Sauvons l’année scolaire ! Sauvons l’année scolaire ! Sauvons l’année scolaire ! Est-ce un refrain ? Non ! Toute l’attention est portée sur la reprise des activités scolaires. Le gouvernement ainsi que certains acteurs du secteur privé réfléchissent sur tous les scénarios possibles pour sauver l’année scolaire : télé-école, plateforme numérique pour l’enseignement à distance, enseignement hybride (blended learning). Qui travaillera principalement au sauvetage de cette année scolaire ? Les enseignants évidemment ! Ils sont les héros par excellence, la pièce maitresse ou le moteur principal de la machine éducative. Mais qui pense à eux en ces temps de pandémie qui fragilise les conditions de vie de plus d’un ? Comment ceux qui œuvrent dans les écoles privées parviennent-ils à assurer leur survie ?
Au commencement de l’année scolaire, le pays a fait face à un phénomène sociopolitique inédit dénommé « peyi lòk » qui a contraint les écoles à fermer leurs portes. De la fin du mois de septembre au début du mois de décembre 2019, les personnels des écoles ainsi que les élèves, sous des menaces diverses, étaient obligés de rester cloitrés chez eux.
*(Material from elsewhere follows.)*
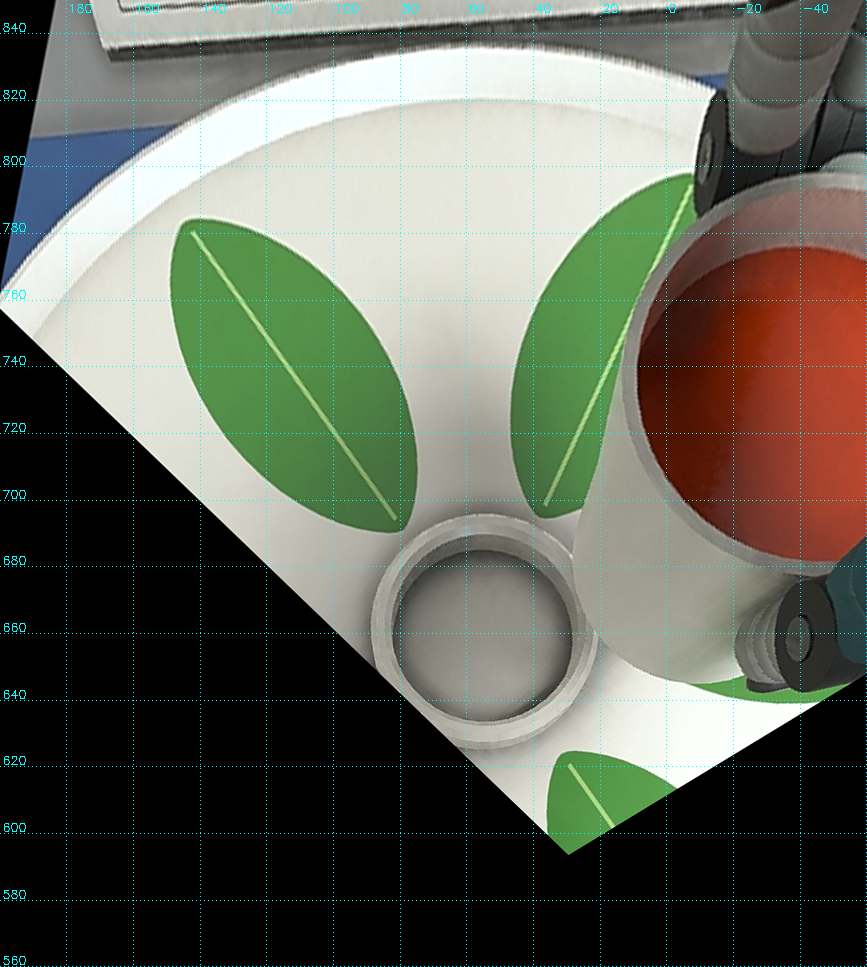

La crise « peyi lòk » a quasiment gaspillé le premier trimestre de l’année scolaire et a mis au chômage partiel une bonne partie des enseignants du secteur privé.
Au cours de cette période, beaucoup d’enseignants n’avaient reçu aucun accompagnement financier ni de leur employeur, ni de l’Etat. Livrés à eux seuls, bon nombre d’entre eux étaient obligés de contracter des prêts afin d’assurer leur survie et celle de leur famille. Au début de l’année 2020, ces résilients s’étaient armés de détermination pour sauver l’année scolaire. En dépit de tout, la réouverture des classes leur a redonné l’espoir d’un mieux-être et surtout de pouvoir acquitter leurs dettes. Mais ce feu d’espoir au lieu de s’embraser allait s’éteindre deux mois plus tard par l’identification des deux premiers cas de la COVID-19 sur le territoire haïtien.
Le communiqué présidentiel ordonnant la fermeture des écoles les a automatiquement replongés dans le chômage. Selon le professeur Yves Osias (2005), les enseignants haïtiens sont généralement traités en parents pauvres et constituent la catégorie professionnelle la moins visible de la population. Ils travaillent dans des conditions difficiles et perçoivent un modique salaire qui ne leur permet pas de mener une vie décente. Comment éviter que chaque situation de crise renforce leur vulnérabilité économique ? Dans quelles conditions sont-ils quand la décote de la gourde augmente de façon vertigineuse la cherté de la vie et réduit considérablement le pouvoir d’achat des consommateurs ?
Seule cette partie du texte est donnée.